The paradox lies in associating the claim that the plan will promote and support the political participation of women and their access to political leadership positions with the hopes and aspirations of women themselves, and considering this as an important opportunity that must be invested in and supported, in the belief that this access will reflect positively on improving women’s chances in accessing fair opportunities, as well as improving the basic services provided to women as a whole on more fair and equitable grounds, and that this will open the door for women in general to achieve broader economic, social, and political participation.
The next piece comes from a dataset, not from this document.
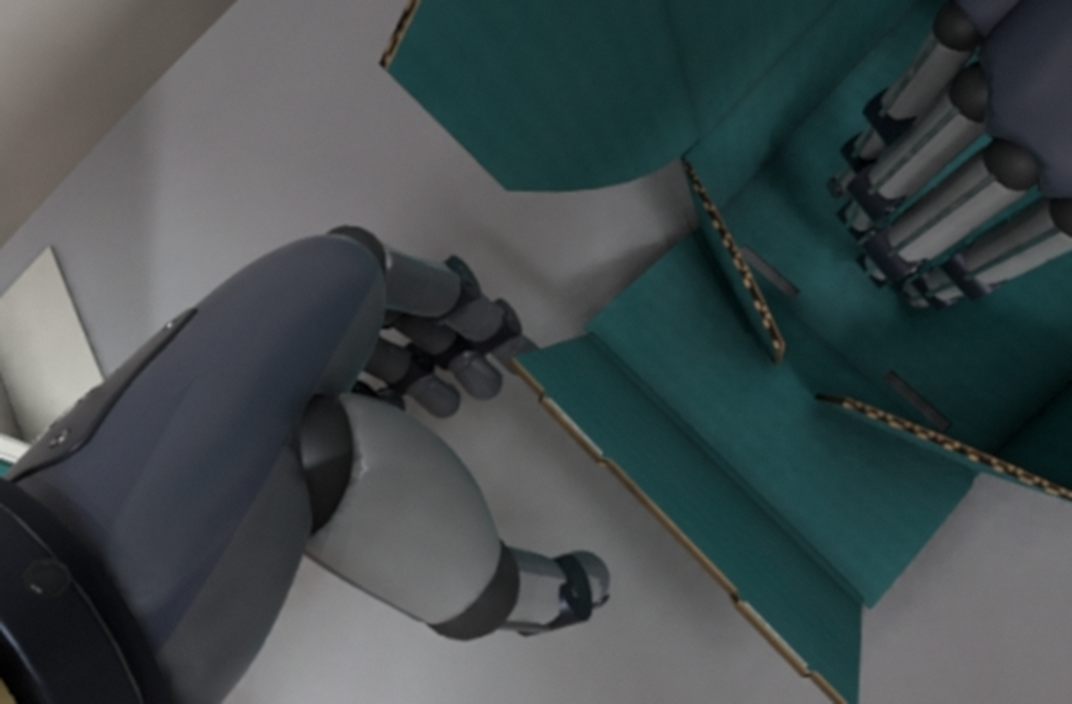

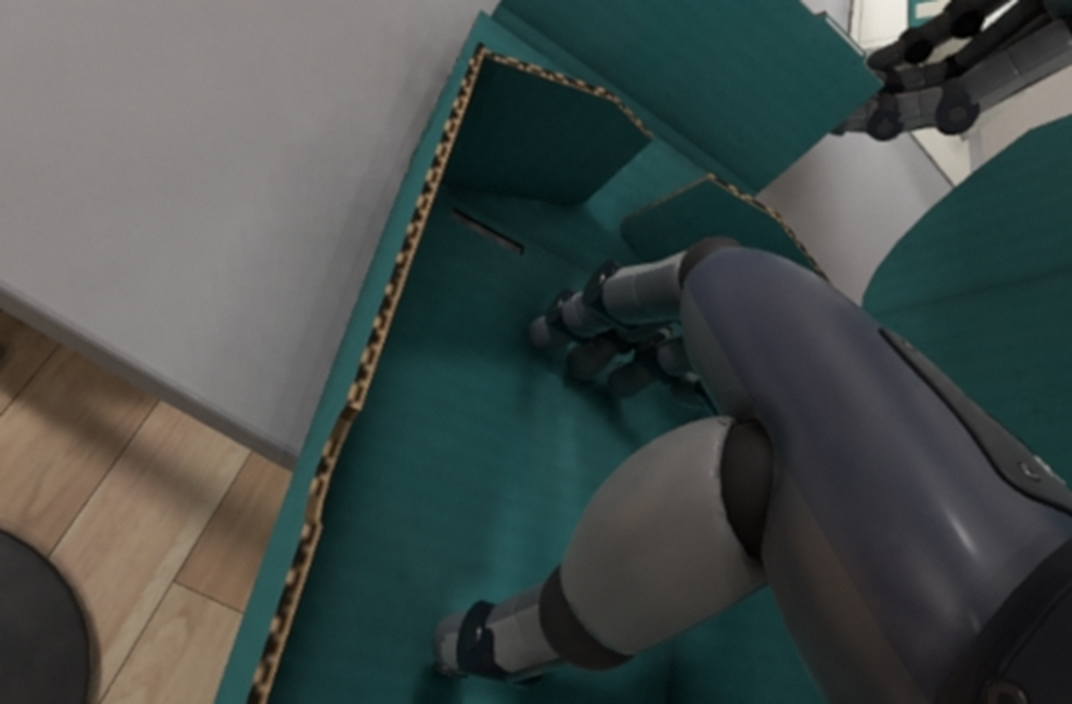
On the ground of reality, however, there is a double-edged problem facing women’s access to leading political positions or decision-making positions. The first aspect of the problem lies in the conditions associated with the need for women to be backed by an elite group, or to belong to a closed elite social class. This is something that will not be solved by a specific plan or strategy without a real will to change the balance of power and to achieve the representation of all segments of society. The second aspect of the problem is that the majority of women in this closed class do not really have a real and relatively long history in supporting and adopting women’s issues in all fields and on all levels, or even in providing real support and advocacy for issues that affect specific social groups and affect the improvement of their quality of life and their opportunities to access justice and equity in resources and active participation.
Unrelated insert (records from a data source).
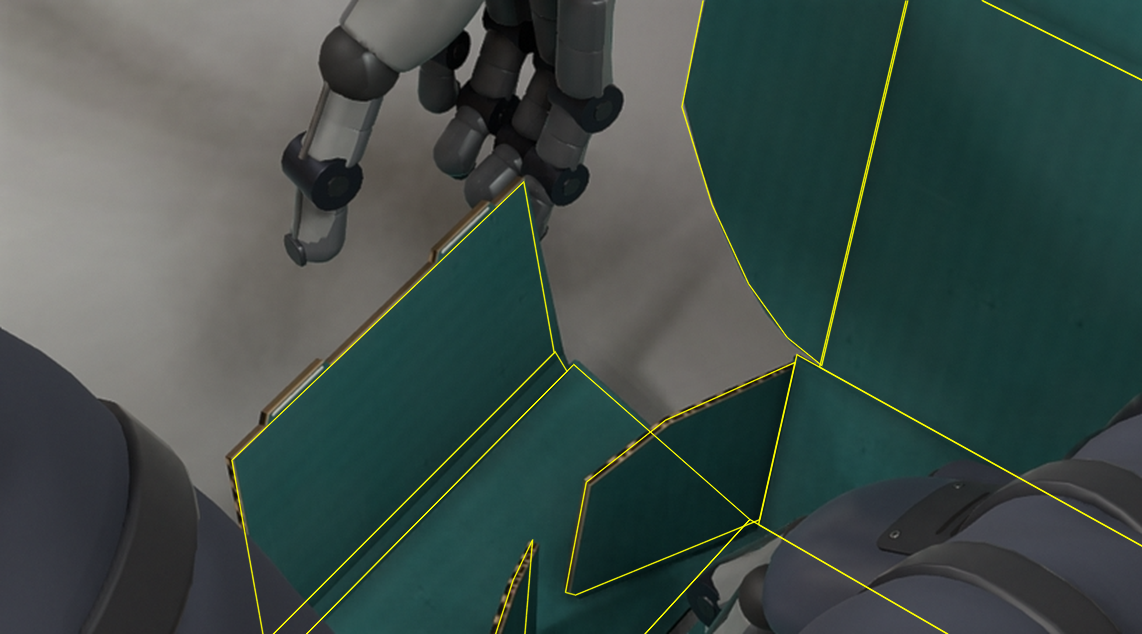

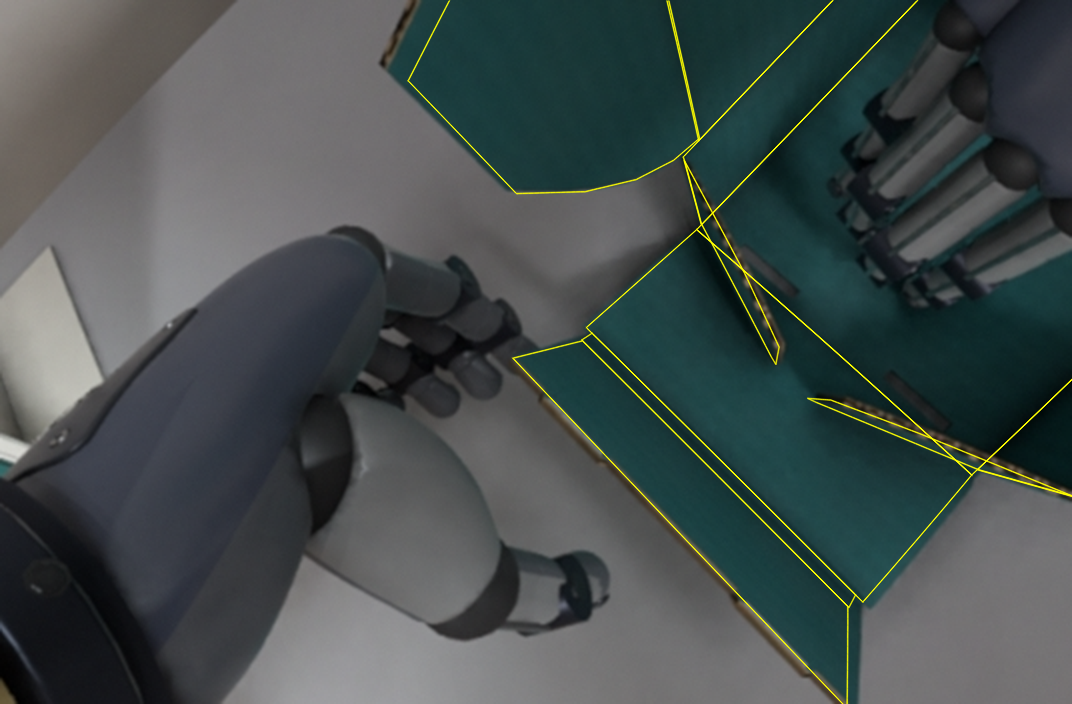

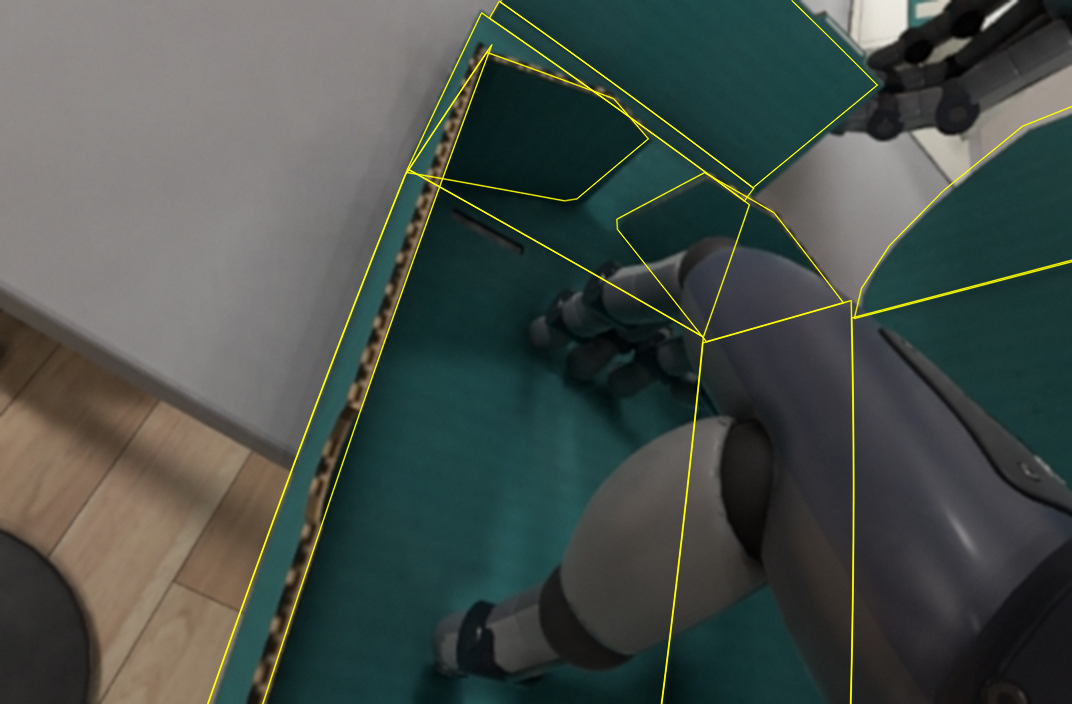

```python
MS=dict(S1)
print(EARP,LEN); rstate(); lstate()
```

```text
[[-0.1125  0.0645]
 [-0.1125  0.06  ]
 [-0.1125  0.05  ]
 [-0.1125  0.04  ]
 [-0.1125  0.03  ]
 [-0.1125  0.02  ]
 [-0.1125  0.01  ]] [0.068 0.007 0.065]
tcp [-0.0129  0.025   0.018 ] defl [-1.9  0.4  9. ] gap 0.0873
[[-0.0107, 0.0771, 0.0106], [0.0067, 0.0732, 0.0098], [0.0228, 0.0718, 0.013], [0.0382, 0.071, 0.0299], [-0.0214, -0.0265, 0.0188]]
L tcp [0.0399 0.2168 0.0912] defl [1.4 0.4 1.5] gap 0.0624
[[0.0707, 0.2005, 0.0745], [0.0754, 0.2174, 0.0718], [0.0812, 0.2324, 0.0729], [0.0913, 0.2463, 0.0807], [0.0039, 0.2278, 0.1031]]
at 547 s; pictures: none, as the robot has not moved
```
Hence, based on past experiences, several network members do not expect that the plan has succeeded so far in providing sufficient and genuine aid and advocacy that would push for improving the situation of women in society. Consequently, the rhetoric that the presence of the intention alone is sufficient to ensure women’s access to decision-making positions doesn’t stand here, nor is it enough to change or improve the situation of women in society for the better, or to push their issues and demands towards becoming a priority of the comprehensive national development strategy, based on the principle that women constitute half of society and have -legally and in theory- the same rights as men. Be that as it may, and in order to be more fair and compassionate to this certain group of women, it is necessary to mention that the majority of men who have held political positions and high positions in decision-making did not make any actual and real contributions to improving the conditions of citizens through the positions they held, nor did they help to lift them out of the problems and deepening crises in all sectors. It suffices to do a quick review of the tools provided by the document in its three main themes -effectively-, be they laws or space for party work, to realize that the achievements accomplished a year later are negligible.